(Courtesy: The Sporting News)

For the millionth week in a row, the PGA Tour needed extra holes — er, hole — to resolve their tournament. Always a fan favorite, the Waste Management Phoenix Open did not disappoint.

With names like Jon Rahm, Rickie Fowler and Phil Mickelson near the top of the leader board, there was plenty of drama until 18 on Sunday. In the end, however, it wasn’t the stars that made headlines — it was Gary Woodland and Chez Reavie.

Woodland, who hadn’t won on Tour since the 2013 Reno-Tahoe Open, shot 67 on Sunday and posted 18-under as the clubhouse lead. Knowing he needed a birdie-birdie finish to tie Woodland and get into a playoff, Reavie, who hasn’t won on Tour since the 2008 RBC Canadian Open, did just that.

On the first playoff hole, Woodland prevailed, collecting the third win of his career.

While Reavie and Woodland had great weeks, there were plenty of players whose week’s fell somewhere between the two playoff combatants and Andrew Loupe (MC, 79-79) — here’s a look at those sad to be shipping up to Monterrey and those who hope last week’s performance was just a mirage:


Gary Woodland — To say it’s been a trying five years for Gary Woodland since his last win on Tour would be an understatement.

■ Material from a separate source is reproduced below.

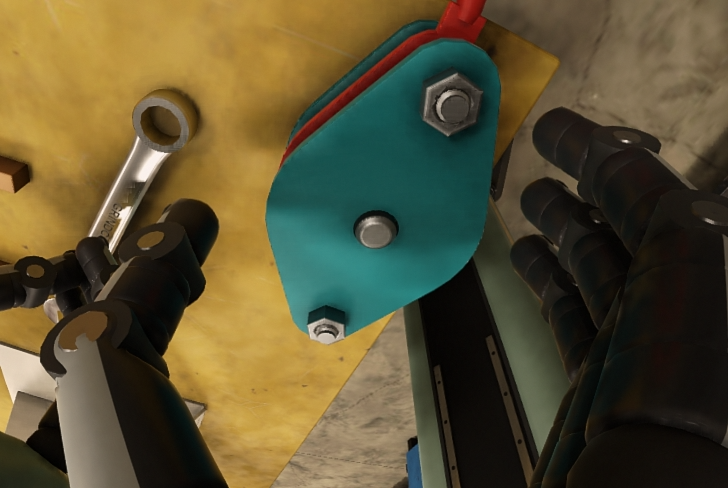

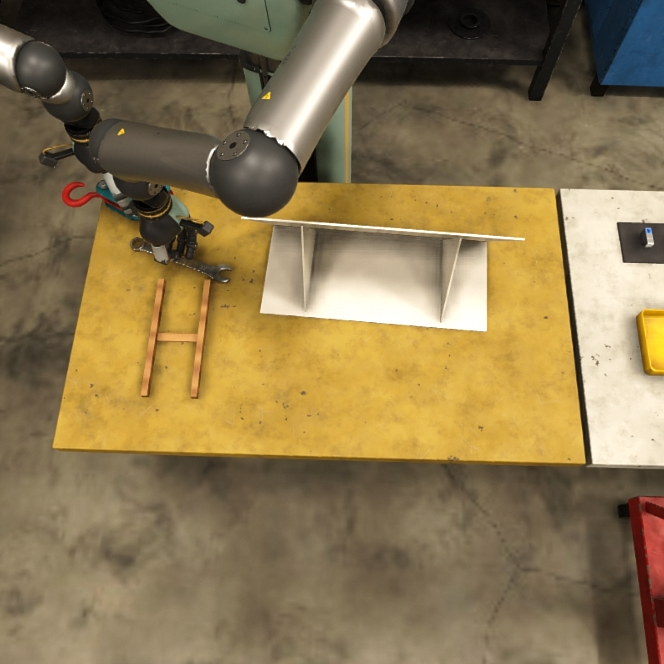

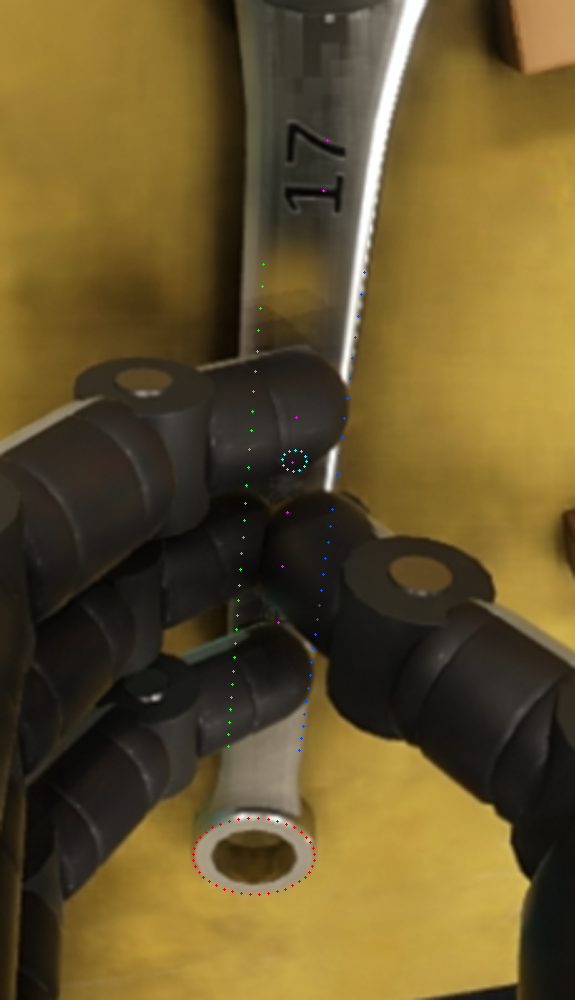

Woes with his game aside, Woodland and his wife are also still coping with the death of their unborn twins in March. To say the win was a popular one in the locker room and on social media would be an understatement. In a fantasy golf sense, it appears Woodland’s game has returned — and he should remain a viable option in most formats until he shows otherwise.

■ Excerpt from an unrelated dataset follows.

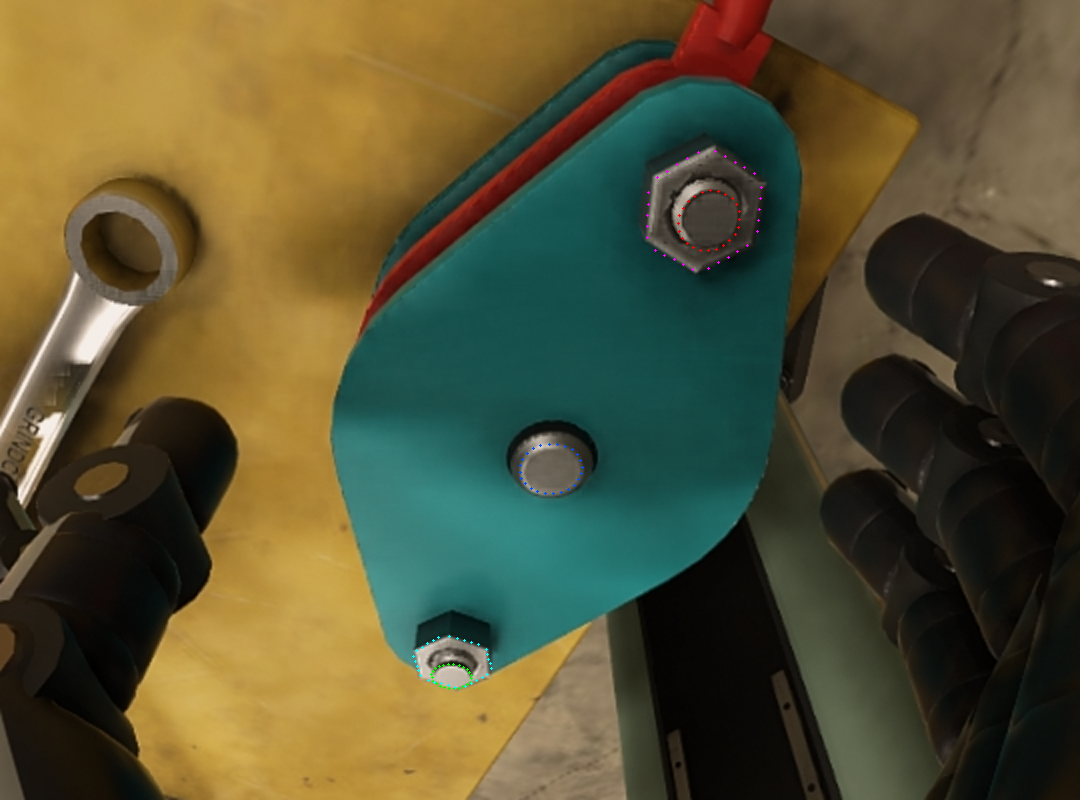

Chez Reavie — While Woodland’s victory was a popular one, there was certainly some disappointment in Chez Reavie finishing second. There were certainly plenty of folks who would have loved to see the journeyman get back on top on Tour. Reavie, who’s 2008 RBC Canadian Open title was the only one of his career to date, bogeyed the first and only playoff hole to seal his fate. That said, fantasy owners shouldn’t sleep on Reavie. He’s got plenty of upside as a bench choice or to round out your DFS lineups.

Brendan Steele — One of my better choices last week, Brendan Steele continued to be a horse for the course in Scottsdale at the Waste Management Phoenix Open. Steele opened with a 68 on Thursday before rattling off three consecutive 67’s to collect a T-4 finish. Steele, who has already collected a win (Safeway Classic) this season, has been playing well and is certainly a viable fantasy option in all formats for the time being. Pay attention, because he is streaky — but top-10 finishes from your last-add is always a plus, and Steele offers the opportunity for those as much as anyone.


Rickie Fowler — Always a solid bet at the Waste Management Phoenix Open, Rickie Fowler looked to be just that again in 2018. Hell, he looked like the eventual champion until the 15th hole on Sunday. Fowler, who kept in contention most of the day, faltered late en route to a Sunday-73, relegating him to a T-11 finish. If you don’t know my take on Fowler by now, you never will. Continue to trust the process. He’s a great fantasy choice, but don’t be him straight up against the odds.

Daniel Berger — Like Fowler, Daniel Berger looked to be a great bet to claim his 3rd career PGA Tour win and first somewhere other than the FedEx St. Jude Classic. Berger opened with rounds of 68-65-68, but failed to finish under par on Sunday, stumbling to a 1-over 71. It wasn’t a bad round and, honestly, he would’ve needed to do something silly to win the event, but even a round of 2-under 68 would’ve put him a tie for third. Berger has played well lately but is still pretty streaky. He’s also young. Keep your eyes on him in 2018 as it could very well be a break out year for him.

Or Worse…

Hideki Matsuyama — After an opening round 69, it seemed like Hideki Matsuyama would, once again, find himself in contention to win the Waste Management Phoenix Open. Unfortunately, Matsuyama banged up his wrist and withdrew, breaking the hearts of quite literally thousands of fantasy golfers the world over — myself included. Matsuyama expects to make a full recovery and should become a fantasy stalwart again shortly.